Its sources include:
- Nuts and seeds
- Dry fruits
- Legumes (mixed beans, lentils, chickpeas)
- Dark leafy vegetables (spinach, broccoli)
- Fortified breakfast cereals
- Enriched rice or bread
|Animal-based Iron-rich Foods||Iron Content|
|3 oz. beef, chicken liver, mussels, oysters||3.5 mg|
|3 oz. sardines||2.1 mg|
|3 oz. cooked chicken, turkey, veal||0.6 mg|
|3 oz. salmon, tuna, perch||0.3 mg|
|Plant-based Iron-rich Foods||Iron Content|
|1 cup cooked beans
1/2 cup tofu
|1/2 cup canned lima beans, red beans, chickpeas
1 cup dried apricots
1 oz. pumpkin, sesame, squash seeds
|1/2 cup cooked split peas
1 oz. peanuts, pecans, walnuts, pistachios, roasted almonds, roasted cashews, sunflower seeds
1 cup brown rice
1/2 cup dried raisins, peaches, prunes
1 cup spinach, 1 medium stalk of broccoli,
1 slice of bread
How to Improve Iron Absorption from Food
Iron absorption depends greatly on the type of food and how it is prepared. Some foods increase iron absorption whereas others act as inhibitors.

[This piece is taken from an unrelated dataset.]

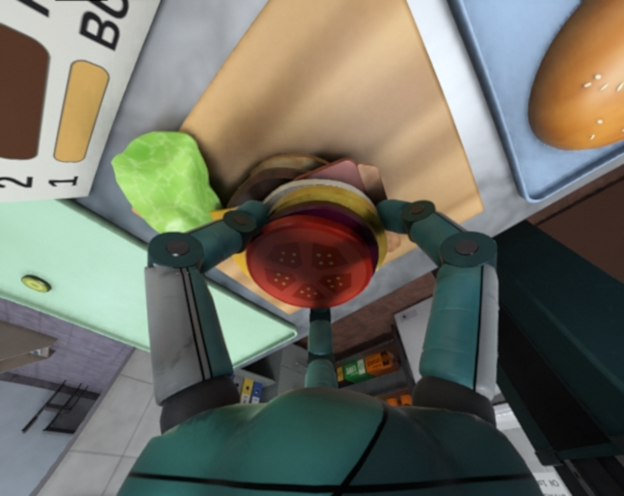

Some foods help to increase the absorption of iron from iron-rich foods, and these factors are called dietary enhancers. Foods like vitamin C, meat, and fish improve the body’s absorption of dietary iron.
Iron-rich foods that are also good sources of vitamin C are grapefruit, kiwi, oranges, strawberries, guava, tangerines, tomatoes, and dark green leafy vegetables, They increase the body’s absorption of non-haem iron.
Iron absorption can be inhibited to varying degrees by factors that bind to iron, including carbonates, oxalates, phosphates, and phytates. Factors found in vegetable fiber also inhibit non-haem iron absorption.
To absorb most of the iron in your food, avoid drinking coffee or tea and consuming calcium-rich foods or drinks with iron-rich foods. Such food items inhibit 50 percent of iron absorption.
Iron deficiency anemia is the most common type of anemia and is a serious health concern. The potential causes of developing anemia include nutritional deficiencies, blood loss, and the inability to absorb iron.
Consult your health care provider if you suspect you are anemic. Do not try to diagnose and treat iron-deficiency anemia yourself as you could end up with a misdiagnosis which can lead you to develop other health conditions such as constipation or even liver damage.